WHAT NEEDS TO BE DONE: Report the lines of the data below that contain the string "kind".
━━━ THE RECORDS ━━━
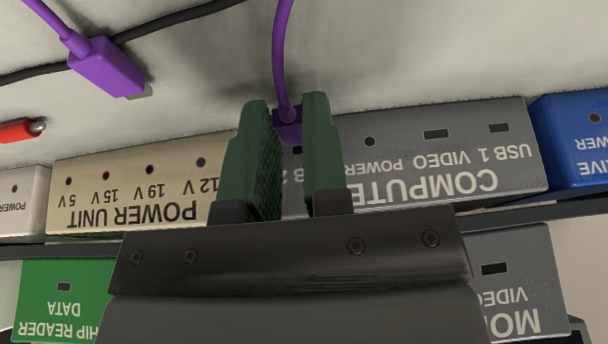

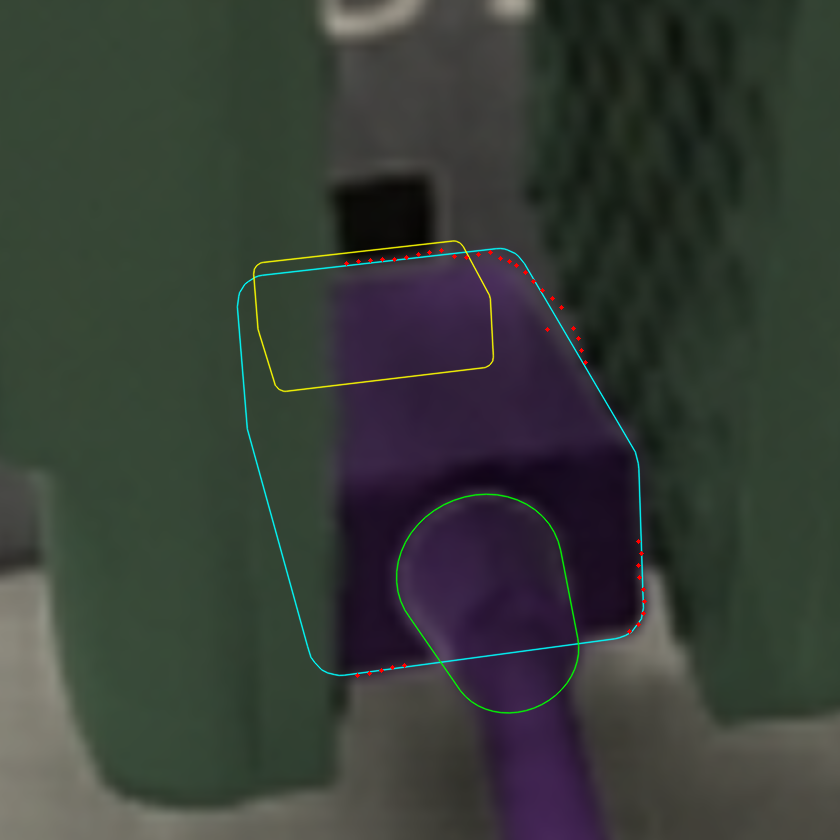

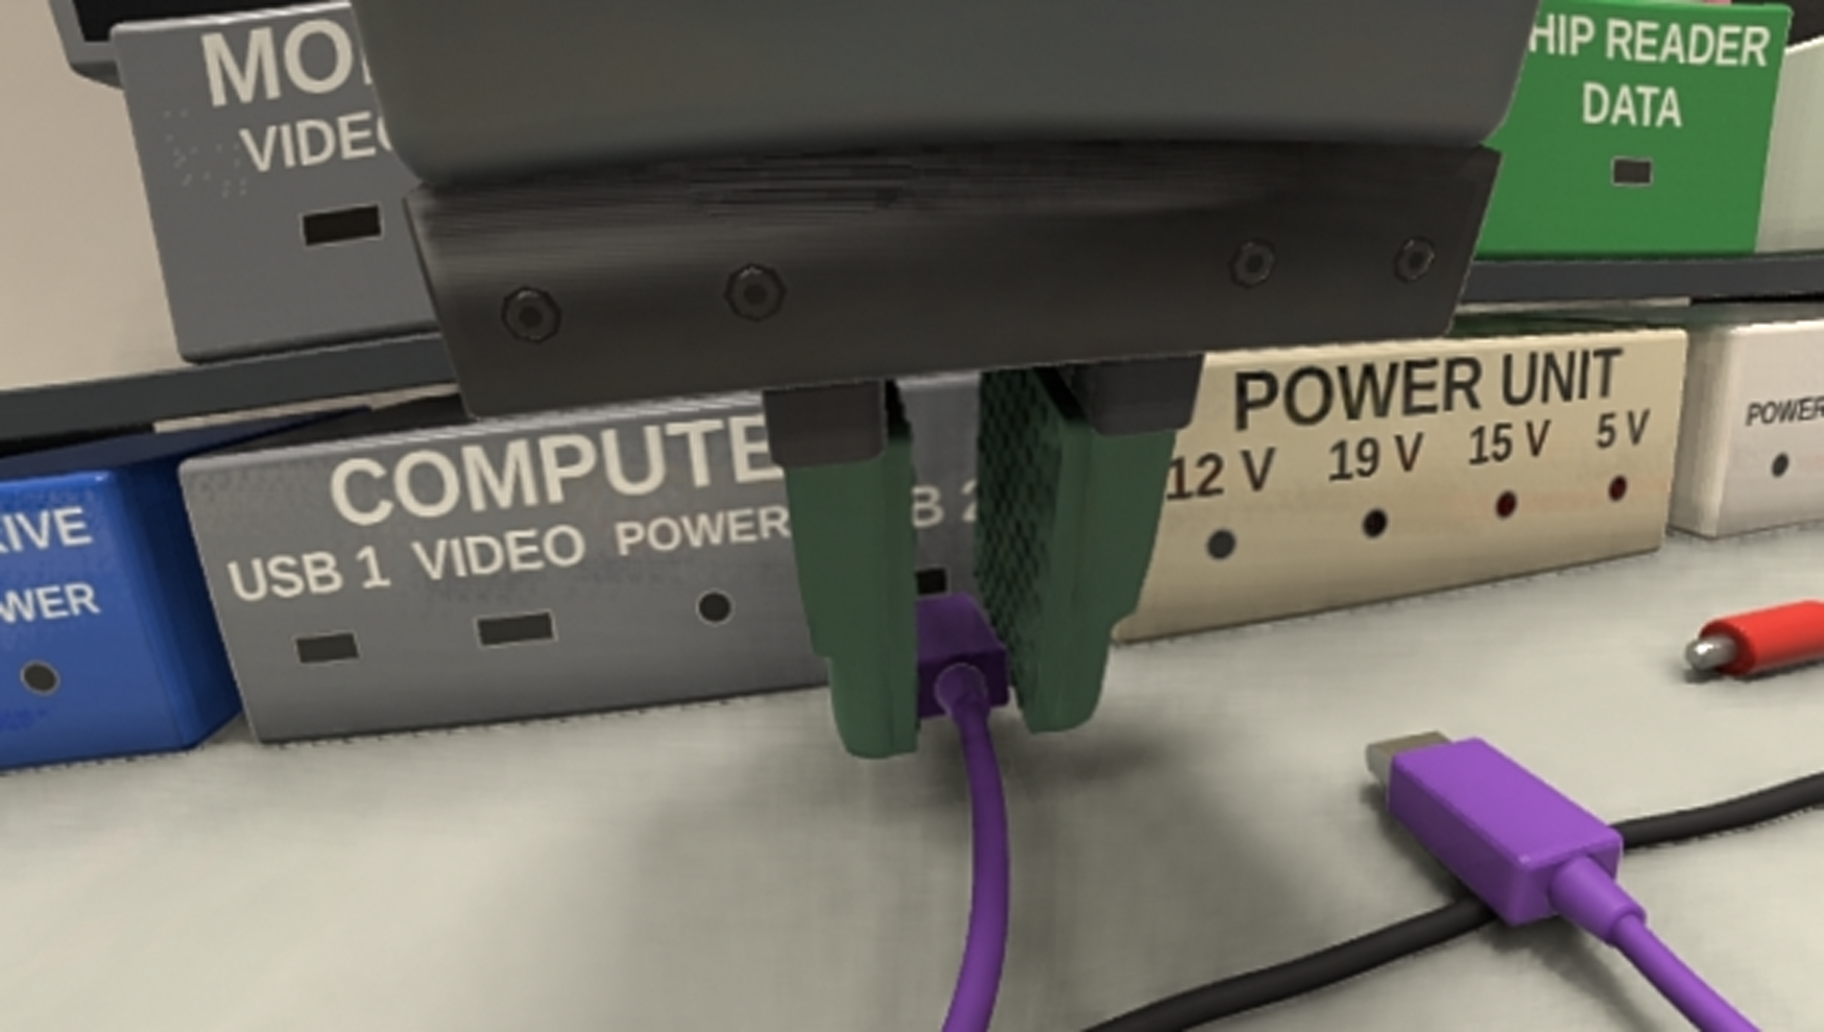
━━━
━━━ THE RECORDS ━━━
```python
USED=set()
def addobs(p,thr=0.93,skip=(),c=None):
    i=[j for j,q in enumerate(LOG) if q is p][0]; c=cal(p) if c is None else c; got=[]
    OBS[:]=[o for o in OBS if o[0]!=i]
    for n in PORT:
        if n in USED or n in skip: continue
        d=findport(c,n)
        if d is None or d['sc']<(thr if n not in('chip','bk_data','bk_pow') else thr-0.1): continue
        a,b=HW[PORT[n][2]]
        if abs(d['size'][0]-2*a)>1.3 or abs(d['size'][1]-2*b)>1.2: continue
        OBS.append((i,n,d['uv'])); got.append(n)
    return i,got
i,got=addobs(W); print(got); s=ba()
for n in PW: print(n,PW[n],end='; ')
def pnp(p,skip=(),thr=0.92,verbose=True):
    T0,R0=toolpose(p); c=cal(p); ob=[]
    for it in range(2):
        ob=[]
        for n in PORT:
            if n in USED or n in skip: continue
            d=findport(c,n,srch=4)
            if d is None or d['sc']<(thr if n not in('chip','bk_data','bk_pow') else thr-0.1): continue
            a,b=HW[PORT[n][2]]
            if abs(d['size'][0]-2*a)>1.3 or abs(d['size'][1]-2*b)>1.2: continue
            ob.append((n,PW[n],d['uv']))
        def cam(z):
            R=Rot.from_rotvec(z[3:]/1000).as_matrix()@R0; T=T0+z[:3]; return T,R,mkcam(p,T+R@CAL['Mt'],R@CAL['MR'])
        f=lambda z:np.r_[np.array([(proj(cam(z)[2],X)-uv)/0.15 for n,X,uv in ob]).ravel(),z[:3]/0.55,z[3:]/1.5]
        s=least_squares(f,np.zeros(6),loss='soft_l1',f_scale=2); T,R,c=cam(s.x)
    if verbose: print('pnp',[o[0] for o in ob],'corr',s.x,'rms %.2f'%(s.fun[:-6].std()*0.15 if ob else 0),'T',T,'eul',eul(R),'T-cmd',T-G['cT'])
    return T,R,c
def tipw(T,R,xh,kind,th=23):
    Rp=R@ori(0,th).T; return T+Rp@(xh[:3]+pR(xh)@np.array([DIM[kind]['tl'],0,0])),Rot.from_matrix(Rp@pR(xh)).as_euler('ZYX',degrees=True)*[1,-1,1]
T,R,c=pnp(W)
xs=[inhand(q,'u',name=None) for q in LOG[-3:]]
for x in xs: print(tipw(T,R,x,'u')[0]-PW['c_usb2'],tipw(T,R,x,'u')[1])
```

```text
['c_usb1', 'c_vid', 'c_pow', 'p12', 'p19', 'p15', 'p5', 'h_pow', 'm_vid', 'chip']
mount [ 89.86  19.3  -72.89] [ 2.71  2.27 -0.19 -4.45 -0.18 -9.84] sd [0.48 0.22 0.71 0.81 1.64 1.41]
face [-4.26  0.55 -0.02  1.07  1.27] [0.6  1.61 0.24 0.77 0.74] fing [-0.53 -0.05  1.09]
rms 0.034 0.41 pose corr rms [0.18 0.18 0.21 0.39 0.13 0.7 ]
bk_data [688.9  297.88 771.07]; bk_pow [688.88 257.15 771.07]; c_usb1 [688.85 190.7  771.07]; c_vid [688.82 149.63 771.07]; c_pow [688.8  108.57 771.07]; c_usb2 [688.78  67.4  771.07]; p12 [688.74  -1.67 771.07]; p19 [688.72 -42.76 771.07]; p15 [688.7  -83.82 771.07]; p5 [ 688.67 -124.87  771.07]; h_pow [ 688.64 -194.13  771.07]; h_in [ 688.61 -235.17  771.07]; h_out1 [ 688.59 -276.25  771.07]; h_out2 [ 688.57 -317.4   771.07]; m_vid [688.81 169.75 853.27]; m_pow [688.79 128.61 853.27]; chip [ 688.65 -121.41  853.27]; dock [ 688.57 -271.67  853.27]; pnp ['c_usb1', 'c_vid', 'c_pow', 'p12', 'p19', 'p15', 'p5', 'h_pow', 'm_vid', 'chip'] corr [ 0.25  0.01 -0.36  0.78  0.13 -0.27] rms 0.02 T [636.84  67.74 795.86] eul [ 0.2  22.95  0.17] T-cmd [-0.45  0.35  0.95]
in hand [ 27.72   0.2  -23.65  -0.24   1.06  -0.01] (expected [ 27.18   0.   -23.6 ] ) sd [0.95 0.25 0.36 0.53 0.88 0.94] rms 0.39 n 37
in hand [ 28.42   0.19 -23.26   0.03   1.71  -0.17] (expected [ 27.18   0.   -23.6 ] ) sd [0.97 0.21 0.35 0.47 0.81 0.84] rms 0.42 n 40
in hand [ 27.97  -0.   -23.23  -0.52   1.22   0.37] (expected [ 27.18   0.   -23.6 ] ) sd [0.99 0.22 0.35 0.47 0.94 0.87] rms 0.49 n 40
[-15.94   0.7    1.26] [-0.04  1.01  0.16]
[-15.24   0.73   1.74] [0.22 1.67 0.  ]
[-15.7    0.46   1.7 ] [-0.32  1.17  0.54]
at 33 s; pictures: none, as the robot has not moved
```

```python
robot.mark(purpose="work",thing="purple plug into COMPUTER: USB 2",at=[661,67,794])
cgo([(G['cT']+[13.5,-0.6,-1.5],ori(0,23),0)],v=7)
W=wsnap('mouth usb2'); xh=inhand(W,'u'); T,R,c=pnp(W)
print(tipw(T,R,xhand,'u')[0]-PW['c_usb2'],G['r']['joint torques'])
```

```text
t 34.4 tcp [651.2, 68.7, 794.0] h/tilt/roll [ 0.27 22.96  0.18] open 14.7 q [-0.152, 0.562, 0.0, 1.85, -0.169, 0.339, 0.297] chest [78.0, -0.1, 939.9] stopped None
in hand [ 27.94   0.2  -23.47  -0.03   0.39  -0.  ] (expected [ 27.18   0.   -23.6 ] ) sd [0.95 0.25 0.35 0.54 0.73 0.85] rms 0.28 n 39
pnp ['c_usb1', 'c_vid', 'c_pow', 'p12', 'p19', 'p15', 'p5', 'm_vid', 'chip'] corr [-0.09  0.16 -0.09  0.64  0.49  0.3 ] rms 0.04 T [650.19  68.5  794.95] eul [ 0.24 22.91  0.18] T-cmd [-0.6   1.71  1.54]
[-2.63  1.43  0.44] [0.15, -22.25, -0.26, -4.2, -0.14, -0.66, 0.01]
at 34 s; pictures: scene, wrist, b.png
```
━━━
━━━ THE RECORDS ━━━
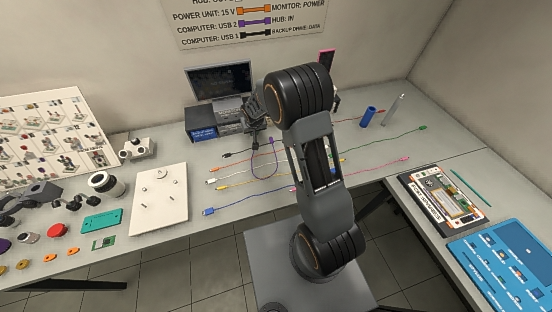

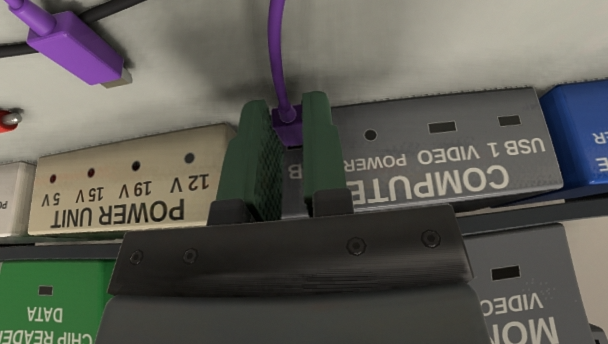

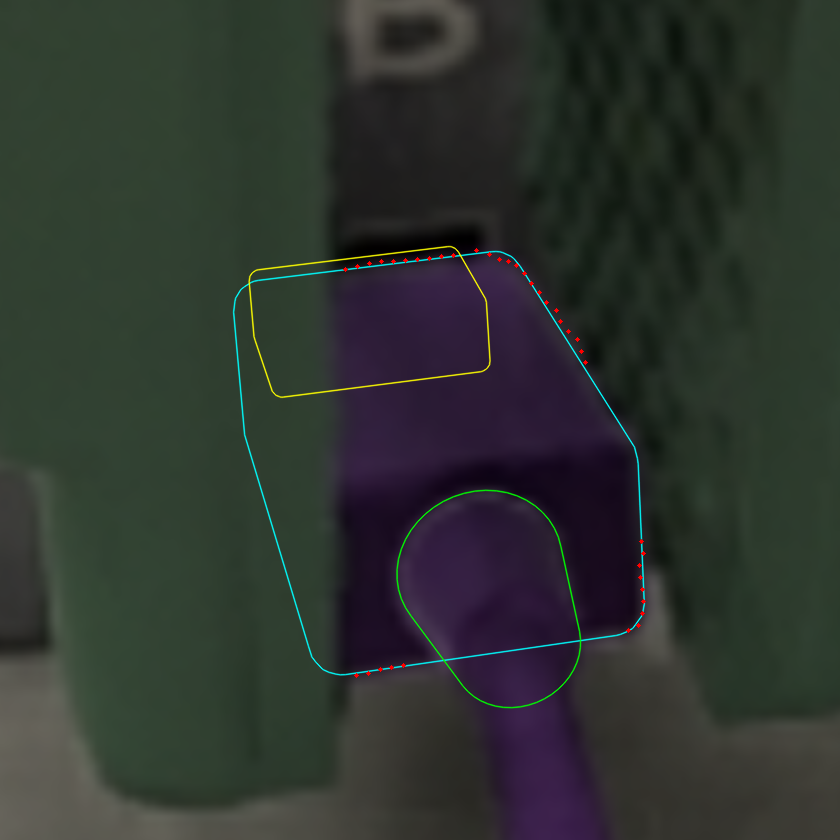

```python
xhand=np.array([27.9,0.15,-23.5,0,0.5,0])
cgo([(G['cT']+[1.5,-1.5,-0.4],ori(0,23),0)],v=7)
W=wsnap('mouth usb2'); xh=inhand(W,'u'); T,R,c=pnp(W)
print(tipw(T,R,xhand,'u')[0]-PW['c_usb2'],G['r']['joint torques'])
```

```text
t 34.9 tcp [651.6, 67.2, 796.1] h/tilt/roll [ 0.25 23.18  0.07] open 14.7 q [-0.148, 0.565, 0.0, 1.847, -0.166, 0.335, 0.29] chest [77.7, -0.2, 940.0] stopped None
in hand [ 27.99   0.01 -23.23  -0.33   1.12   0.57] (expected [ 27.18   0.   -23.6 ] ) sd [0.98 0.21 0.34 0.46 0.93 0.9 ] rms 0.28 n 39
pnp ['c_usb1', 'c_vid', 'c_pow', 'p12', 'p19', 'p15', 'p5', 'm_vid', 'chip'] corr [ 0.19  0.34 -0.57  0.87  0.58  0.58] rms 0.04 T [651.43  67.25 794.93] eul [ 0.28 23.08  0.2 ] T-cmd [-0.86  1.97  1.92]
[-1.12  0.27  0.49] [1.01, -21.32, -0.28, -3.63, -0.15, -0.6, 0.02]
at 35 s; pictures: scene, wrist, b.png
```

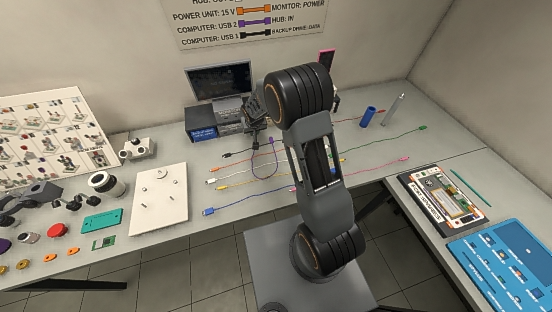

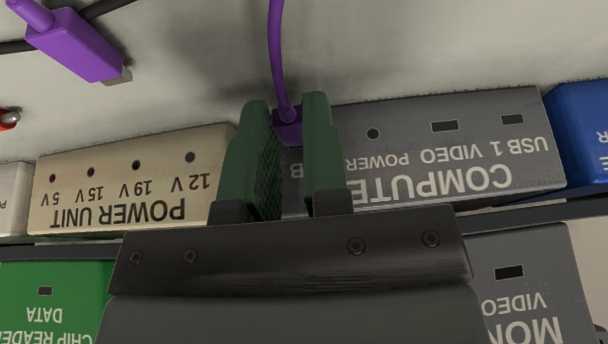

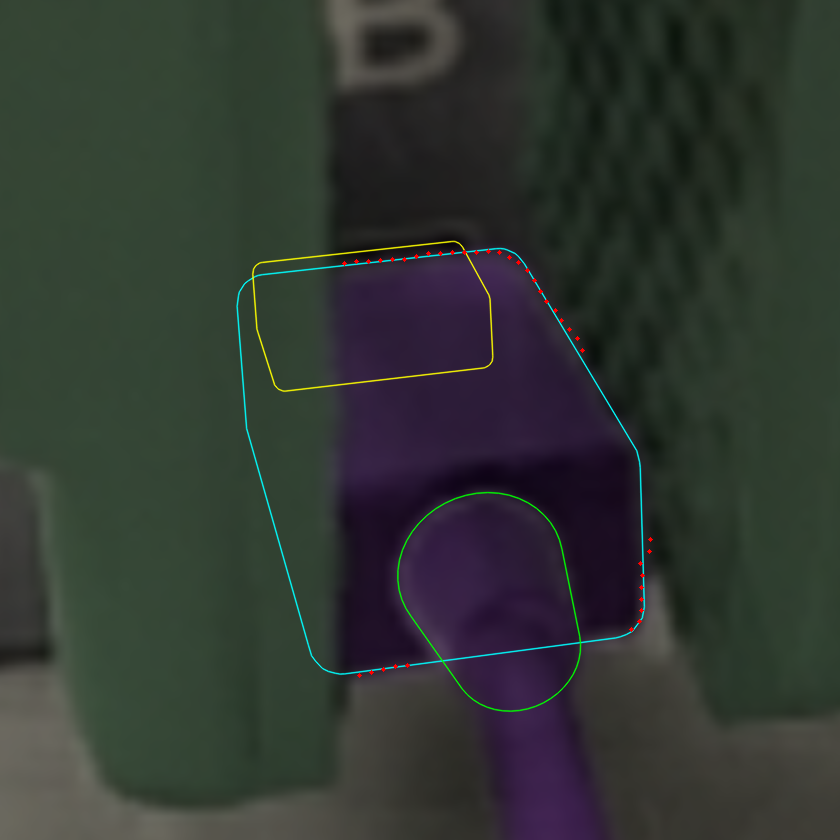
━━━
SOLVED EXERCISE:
def tipw(T,R,xh,kind,th=23):
    Rp=R@ori(0,th).T; return T+Rp@(xh[:3]+pR(xh)@np.array([DIM[kind]['tl'],0,0])),Rot.from_matrix(Rp@pR(xh)).as_euler('ZYX',degrees=True)*[1,-1,1]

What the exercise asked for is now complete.